2 comments 2 comments

The sun

We all need a bit of sunshine in our lives – something that’s often lacking in the Great British Summer.

But while UV light (radiation) from the sun helps our bodies to make vitamin D, which is vital for building healthy bones, there’s a dark side to UV. It damages our DNA – the genetic ‘instruction manual’ in all our cells – which increases the risk of skin cancer.

Researchers have shown that eight out of 10 cases of malignant melanoma – the most dangerous form of skin cancer – are caused by getting too much UV, either from the sun or sunbeds. There’s also good evidence from population studies to show that getting sunburned at any age doubles the risk of developing melanoma later in life, and people who have the highest levels of UV exposure also have a higher skin cancer risk.

But up until now, there’s been an inconvenient problem for researchers studying precisely how UV-induced DNA damage leads to skin cancer: the major gene faults known to be involved in melanoma don’t actually show the hallmarks of UV damage. And because UV can cause such widespread damage throughout our genome, it’s been hard to pin down exactly which other genes might be involved in the disease.

Thanks to the advent of high-tech genome sequencing technology, this conundrum may have now been solved by two research teams in the US. Their results prove beyond doubt that UV-induced genetic damage can drive the development of melanoma, and highlight important new targets for future treatments for the disease.

Let’s take a closer look at what they found.

UV radiation, DNA damage and faulty genes

The structure of DNA

DNA is a twisted ladder or double helix. The ‘rungs’ are made of pairs of chemical ‘letters’ known as bases – A, C, G and T.

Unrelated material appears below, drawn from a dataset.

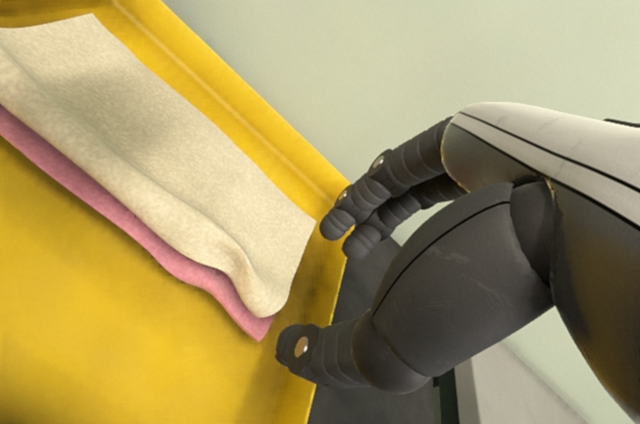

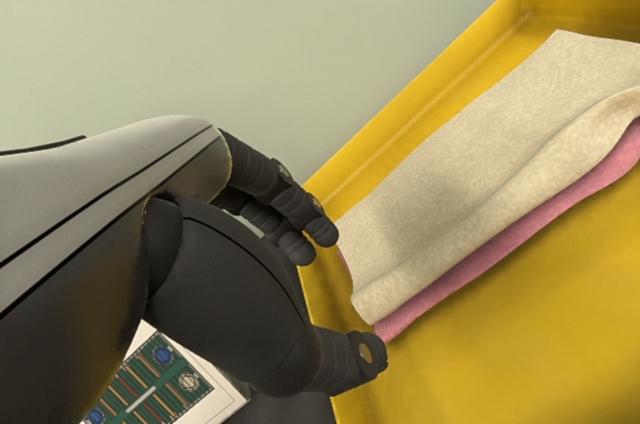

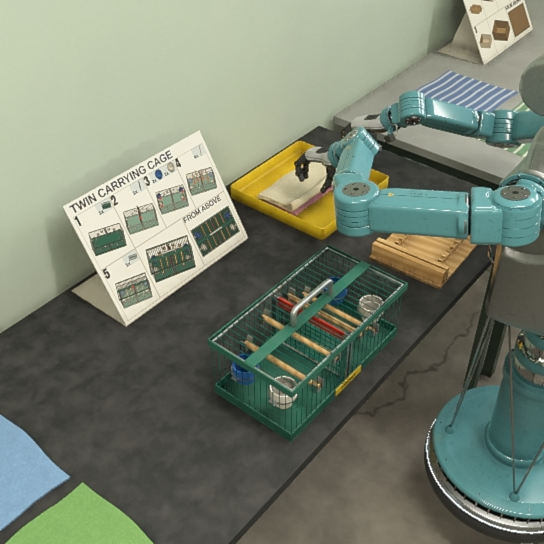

The sun produces two types of ultraviolet radiation – UVA and UVB – and they have different effects on our cells.

When it comes to directly causing DNA damage, UVB is the main culprit (although UVA can indirectly cause damage by creating DNA-damaging molecules called free radicals inside cells).

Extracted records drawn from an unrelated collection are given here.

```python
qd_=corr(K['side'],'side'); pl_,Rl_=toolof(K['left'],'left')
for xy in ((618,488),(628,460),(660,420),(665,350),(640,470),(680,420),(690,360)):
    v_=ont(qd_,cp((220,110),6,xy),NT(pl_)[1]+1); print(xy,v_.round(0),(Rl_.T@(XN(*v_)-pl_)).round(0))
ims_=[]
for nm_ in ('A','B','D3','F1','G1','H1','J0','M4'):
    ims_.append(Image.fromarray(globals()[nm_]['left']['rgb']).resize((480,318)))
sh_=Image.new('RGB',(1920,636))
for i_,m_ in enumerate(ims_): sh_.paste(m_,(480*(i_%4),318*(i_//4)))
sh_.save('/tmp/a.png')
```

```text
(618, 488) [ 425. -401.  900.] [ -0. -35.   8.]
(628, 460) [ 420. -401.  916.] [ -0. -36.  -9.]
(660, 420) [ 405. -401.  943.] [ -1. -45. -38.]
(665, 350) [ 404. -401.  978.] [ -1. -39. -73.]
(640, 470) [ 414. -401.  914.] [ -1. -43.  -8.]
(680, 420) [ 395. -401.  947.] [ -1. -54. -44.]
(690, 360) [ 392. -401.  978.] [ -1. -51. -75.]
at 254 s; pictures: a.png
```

UVB damages DNA by causing neighbouring pairs of ‘letters’ in the DNA code (usually TT or CC – see diagram on the right) to stick together, creating what are known as pyrimidine dimers. This makes the familiar double helix DNA strand distort out of shape.

If cells get a huge dose of UV, the resulting damage usually kills them outright – something you can witness in action if you’re ever unfortunate to get sunburned enough for your skin to peel.  But even amidst this destruction, some cells will survive. And while these cells can often spot internal UV damage and repair it,  sometimes the fused ‘letters’ get copied incorrectly as a cell duplicates its DNA when it gets ready to divide.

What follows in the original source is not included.